Seattle band debuts two songs in first performance in more than a year.

LOS ANGELES — The Screaming Trees regrouped onstage for the first time in more than a year Thursday night, debuting two songs that fused psychedelia with hard-edged roots-rock.

"Ash Gray Sunday" was an all-out rocker with a ferocious groove and driving guitar lines, while "Revelator" started slower, then flared in the chorus. Both songs made a snug fit with the band's grungey, older material.

The new numbers are indicative of the "good ol' rock" course the Screaming Trees are charting for their follow-up to 1996's Dust, according to bassist Van Conner.

"The last record, we had a lot of arrangements and a lot of ... keyboards and overdubs," he said. "We were talking about making [the next one] more ... of a hard-rock type album. We'll see. You never know, it might turn out totally different."

Thursday's showcase was the first of the band's two consecutive gigs at the Viper Room, scheduled to help the pioneering Seattle power-rock group land a record deal.

Career-Spanning Set

The Trees — Conner; his guitarist brother, Gary Lee Conner; singer Mark Lanegan; and drummer Barrett Martin — were joined by guitarist Josh Homme of Queens of the Stone Age. Homme, who has toured with the band in the past, also participated in recent recording sessions for a four-song demo, which they shopped to record labels.

The show featured selections from throughout the band's career, including such Dust cuts as "Sworn and Broken" and "Halo of Ashes" (RealAudio excerpt). The Trees played the novelty song "No One Knows" — which they had never before played live — off 1992's Sweet Oblivion and another tune they haven't played in 10 years, "Cold Rain" (from 1987's Even If and Especially When), to appease members of their unofficial fan club, who had flown in from as far away as New York.

"We don't want to keep playing the same damn songs," Van Conner said before the show.

While the Conner brothers played with fervor — with Gary Lee throwing in some windmill motions as he thrashed around on his guitar — Lanegan was focused, as usual. He rarely spoke to the crowd between songs and closed his eyes or looked down as he sang, one hand gripping the microphone and the other clutching the mic stand.

Among the other musicians in the crowd were members of Stone Temple Pilots and Smash Mouth, and Hole guitarist Eric Erlandson, who said, "Mark has an amazing voice and is a great man. Someday I wish I could be as great a man as him."

Back In Action

The Screaming Trees last played live during their short West Coast tour in fall 1998. The members since have pursued other projects, with Lanegan releasing his fourth solo album, I'll Take Care of You (1999), and Van Conner producing albums for Seattle bands Gardener and Kitty Kitty, as well as working as a contractor for Microsoft.

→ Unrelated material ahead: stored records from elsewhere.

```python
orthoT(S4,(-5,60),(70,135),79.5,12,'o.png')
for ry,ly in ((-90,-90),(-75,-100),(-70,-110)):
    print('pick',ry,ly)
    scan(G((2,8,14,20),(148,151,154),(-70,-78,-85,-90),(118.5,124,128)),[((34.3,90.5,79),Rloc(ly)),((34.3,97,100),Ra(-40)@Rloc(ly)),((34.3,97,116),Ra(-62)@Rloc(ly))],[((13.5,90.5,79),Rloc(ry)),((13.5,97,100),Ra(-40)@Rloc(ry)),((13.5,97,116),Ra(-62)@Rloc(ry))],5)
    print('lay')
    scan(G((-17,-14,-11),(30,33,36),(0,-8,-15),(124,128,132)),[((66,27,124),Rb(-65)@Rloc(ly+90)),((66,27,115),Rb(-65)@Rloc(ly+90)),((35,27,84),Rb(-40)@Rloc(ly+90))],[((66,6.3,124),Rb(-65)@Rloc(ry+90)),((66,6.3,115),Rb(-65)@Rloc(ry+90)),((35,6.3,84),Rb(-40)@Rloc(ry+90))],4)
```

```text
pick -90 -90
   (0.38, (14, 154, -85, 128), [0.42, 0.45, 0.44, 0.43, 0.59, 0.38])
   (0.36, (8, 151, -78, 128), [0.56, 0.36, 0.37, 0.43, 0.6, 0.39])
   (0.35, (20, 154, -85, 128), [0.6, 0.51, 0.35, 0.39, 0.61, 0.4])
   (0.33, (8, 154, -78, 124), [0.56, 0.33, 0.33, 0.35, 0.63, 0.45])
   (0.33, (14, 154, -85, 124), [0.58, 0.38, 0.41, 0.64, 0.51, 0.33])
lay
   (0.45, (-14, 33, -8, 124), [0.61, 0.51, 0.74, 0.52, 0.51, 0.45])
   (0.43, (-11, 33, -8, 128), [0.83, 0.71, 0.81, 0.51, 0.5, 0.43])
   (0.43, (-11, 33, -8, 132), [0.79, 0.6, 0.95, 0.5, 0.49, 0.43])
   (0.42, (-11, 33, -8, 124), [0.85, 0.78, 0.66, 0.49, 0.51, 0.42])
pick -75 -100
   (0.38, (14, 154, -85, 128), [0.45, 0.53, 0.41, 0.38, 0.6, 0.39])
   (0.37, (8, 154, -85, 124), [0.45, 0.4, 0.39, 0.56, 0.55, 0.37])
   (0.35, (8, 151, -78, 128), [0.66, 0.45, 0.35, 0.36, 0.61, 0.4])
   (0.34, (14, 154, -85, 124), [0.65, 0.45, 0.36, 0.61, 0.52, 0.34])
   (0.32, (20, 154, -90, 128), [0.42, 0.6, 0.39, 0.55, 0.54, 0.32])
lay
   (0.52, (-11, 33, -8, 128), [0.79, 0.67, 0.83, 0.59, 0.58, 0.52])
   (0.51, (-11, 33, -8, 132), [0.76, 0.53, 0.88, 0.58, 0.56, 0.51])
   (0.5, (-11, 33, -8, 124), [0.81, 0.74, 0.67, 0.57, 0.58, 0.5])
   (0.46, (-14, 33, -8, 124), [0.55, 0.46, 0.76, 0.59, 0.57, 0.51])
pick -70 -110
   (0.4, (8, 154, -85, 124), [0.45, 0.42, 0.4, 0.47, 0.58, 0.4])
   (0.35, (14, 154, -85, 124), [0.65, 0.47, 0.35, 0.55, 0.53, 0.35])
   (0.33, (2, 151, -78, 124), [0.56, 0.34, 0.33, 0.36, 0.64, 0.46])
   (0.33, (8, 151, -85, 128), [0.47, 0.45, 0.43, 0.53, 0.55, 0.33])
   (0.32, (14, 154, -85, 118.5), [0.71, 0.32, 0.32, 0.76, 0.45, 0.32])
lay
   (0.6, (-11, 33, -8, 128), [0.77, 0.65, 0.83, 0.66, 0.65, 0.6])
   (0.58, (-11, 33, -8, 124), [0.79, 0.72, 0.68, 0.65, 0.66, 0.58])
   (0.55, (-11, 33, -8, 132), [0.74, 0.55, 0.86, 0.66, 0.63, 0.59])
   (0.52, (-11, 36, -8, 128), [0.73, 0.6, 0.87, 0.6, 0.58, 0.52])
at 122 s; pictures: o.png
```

They've worked on songs "here and there," Van Conner said, but he noted it wasn't always easy, because the bandmembers live in different parts of thecountry. Van Conner lives in Seattle, Gary Lee Conner lives in New York and Lanegan lives in Los Angeles. Martin, who has worked with R.E.M. and plays in R.E.M. guitarist Peter Buck's side band, Tuatara, divides his time between L.A. and Seattle.

Since forming in 1983, the Trees have split at several points in their career, with the blame falling on their notorious drinking and fighting. But the last year has simply been a hiatus, according to the Conner brothers.

"We never broke up," Gary Lee Conner said.

"Yeah, we never officially said, 'We're not doing this anymore,' " Van Conner said. "We were all just doing our own stuff."

Van Connor said an e-mail from Brian Klein, a manager at Steve Stewart Management (Stone Temple Pilots), kicked them back into gear. Klein expressed interest in working with the Trees.

"I think we were all kind of waiting for someone to call us and say, 'Hey, you wanna do a record?,' " the bassist said. "We haven't had a manager for a couple years, and without a manager ... none of us want to do it. ... I'd rather just not be a band anymore than be involved in the business side of music."